Jackie Ullman’s research with more than 2300 gender and sexuality diverse students offered clear, empirical evidence that verbal and physical harassment that targeted gender and sexuality diversity in schools is still common, with more than half of the participants indicating that they heard homophobic language more than several times per week, and more than half of these saying that teachers ‘never’ or ‘hardly ever’ intervened in this. Indeed, 10% of participants indicated that teachers actively participated in this kind of marginalising language. Ullman’s research also found that teachers sometimes participated in victim-blaming, suggesting that students could avoid the violence that they were encountering if they only “could try to act more normal”. While these findings show the deep problems faced by gender and sexuality diverse young people at school, they also indicate that students do better at school when teachers are positive in the everyday about these identities- and this includes higher attendance, sense of connectedness, greater academic performance and increased self-concept. Unfortunately, the political context in NSW, including proposed legislation that may prohibit curricular performances such as these, could create a commitment to diminishing these outcomes.

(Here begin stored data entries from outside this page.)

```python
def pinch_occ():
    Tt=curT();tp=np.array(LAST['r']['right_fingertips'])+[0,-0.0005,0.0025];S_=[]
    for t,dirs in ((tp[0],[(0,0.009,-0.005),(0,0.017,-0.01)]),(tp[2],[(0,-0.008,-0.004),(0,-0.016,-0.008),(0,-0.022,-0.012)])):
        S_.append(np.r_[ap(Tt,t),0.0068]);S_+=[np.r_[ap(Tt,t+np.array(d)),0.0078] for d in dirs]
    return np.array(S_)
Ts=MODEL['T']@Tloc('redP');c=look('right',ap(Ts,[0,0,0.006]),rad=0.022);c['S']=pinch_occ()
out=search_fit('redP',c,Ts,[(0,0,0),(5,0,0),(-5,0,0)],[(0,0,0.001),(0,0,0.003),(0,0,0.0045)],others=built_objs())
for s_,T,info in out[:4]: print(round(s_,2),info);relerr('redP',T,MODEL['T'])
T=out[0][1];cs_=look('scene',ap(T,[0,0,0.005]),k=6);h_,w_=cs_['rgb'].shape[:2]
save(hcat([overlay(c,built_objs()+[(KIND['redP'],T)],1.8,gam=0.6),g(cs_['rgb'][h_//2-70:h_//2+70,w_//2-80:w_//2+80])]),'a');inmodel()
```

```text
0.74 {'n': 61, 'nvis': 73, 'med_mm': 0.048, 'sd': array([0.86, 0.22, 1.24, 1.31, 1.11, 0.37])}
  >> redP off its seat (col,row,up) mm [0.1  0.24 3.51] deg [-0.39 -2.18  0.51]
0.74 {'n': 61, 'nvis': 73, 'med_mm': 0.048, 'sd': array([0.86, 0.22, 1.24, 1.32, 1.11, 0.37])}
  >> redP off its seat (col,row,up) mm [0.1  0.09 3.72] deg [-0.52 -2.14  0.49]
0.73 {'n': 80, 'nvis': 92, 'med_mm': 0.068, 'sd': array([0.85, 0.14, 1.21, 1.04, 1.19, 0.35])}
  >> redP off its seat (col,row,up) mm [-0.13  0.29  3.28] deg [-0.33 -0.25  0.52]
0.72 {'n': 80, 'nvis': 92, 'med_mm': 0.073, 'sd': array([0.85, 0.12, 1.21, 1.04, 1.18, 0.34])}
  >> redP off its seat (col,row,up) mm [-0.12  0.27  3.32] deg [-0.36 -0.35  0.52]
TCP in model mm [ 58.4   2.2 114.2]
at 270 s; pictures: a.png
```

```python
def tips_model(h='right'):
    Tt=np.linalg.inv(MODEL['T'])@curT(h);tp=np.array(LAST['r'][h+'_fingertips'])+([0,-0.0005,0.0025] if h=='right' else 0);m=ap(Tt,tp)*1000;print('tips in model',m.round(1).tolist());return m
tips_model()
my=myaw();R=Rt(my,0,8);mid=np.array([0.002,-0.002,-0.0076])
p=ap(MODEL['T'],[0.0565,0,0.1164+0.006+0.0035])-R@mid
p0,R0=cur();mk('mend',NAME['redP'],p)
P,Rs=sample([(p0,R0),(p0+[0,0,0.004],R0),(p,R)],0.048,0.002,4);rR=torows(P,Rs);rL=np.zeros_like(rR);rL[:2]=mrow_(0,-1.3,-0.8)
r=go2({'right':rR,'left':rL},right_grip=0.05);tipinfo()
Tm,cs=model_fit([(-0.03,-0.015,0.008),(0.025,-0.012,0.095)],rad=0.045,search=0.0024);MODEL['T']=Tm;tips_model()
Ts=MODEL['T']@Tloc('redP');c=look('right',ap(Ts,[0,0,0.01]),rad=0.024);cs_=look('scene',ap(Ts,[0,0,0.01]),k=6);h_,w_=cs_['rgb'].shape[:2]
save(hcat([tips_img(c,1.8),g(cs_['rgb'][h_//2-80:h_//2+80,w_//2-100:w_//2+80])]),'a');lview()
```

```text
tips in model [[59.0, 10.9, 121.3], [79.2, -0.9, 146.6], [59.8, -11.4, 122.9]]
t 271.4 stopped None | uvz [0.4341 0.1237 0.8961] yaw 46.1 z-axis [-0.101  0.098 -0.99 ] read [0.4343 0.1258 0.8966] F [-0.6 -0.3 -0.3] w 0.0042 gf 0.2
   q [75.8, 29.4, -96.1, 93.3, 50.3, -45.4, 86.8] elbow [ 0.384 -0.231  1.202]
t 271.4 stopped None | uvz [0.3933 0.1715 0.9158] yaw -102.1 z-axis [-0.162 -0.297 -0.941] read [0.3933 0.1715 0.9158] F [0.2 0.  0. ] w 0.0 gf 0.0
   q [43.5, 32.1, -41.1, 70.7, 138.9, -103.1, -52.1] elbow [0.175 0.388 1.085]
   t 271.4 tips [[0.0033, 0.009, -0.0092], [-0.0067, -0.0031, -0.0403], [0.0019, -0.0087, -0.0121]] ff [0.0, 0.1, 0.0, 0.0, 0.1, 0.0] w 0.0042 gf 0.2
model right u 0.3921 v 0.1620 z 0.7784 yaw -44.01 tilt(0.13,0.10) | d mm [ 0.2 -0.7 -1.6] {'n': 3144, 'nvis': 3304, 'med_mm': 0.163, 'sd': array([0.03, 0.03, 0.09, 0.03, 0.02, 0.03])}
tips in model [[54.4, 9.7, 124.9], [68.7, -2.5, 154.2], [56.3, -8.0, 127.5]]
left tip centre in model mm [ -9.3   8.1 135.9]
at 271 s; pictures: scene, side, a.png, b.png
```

Beyond the experiences of students, Tania Ferfolja and Victoria Rawlings each explored the experiences of parents that encountered the homo-cis-normative institution of the school. Ferfolja’s paper demonstrated the contemporary pressures and scrutiny that gender and sexuality diverse people are encountering, particularly in New South Wales. In her research with Jackie Ullman, Ferfolja captured how this scrutiny played out in the lives of parents of gender and sexuality diverse children, as they encountered schools that were often hostile or exclusionary to these identities. They found that these parents had to undertake time consuming and emotionally taxing labour to prepare their children for potential discrimination at school, monitor their safety, seek external support, educate educators, and agitate school leadership when problems arose. Emails, meetings, phone calls, and letters to schools were a common feature across the parent experience in this study, and were an outcome of a lack of trust in the schooling system broadly. In response to these contacts, parents indicated that they received advice that their children should oppress or deny their sexuality or gender identity at school in order to better fit in, demonstrating the strength of the institutional commitment to cis-heteronormativity.

Victoria Rawlings also explored the experiences of parents, though did not focus on students that were gender and sexuality diverse. Instead, her study included any parent that indicated that their child had encountered gendered violence at school. This included students that had been subjected to homophobia due to having same-sex parents, and those that encountered sexual harassment and misogyny. Her findings showed once more that parents expended significant labour in contacting schools about these events, and that this parental responsibility was borne from schools resisting the consideration of gender and/ or sexuality motivations behind violence- even when these experiences were encountered by multiple students.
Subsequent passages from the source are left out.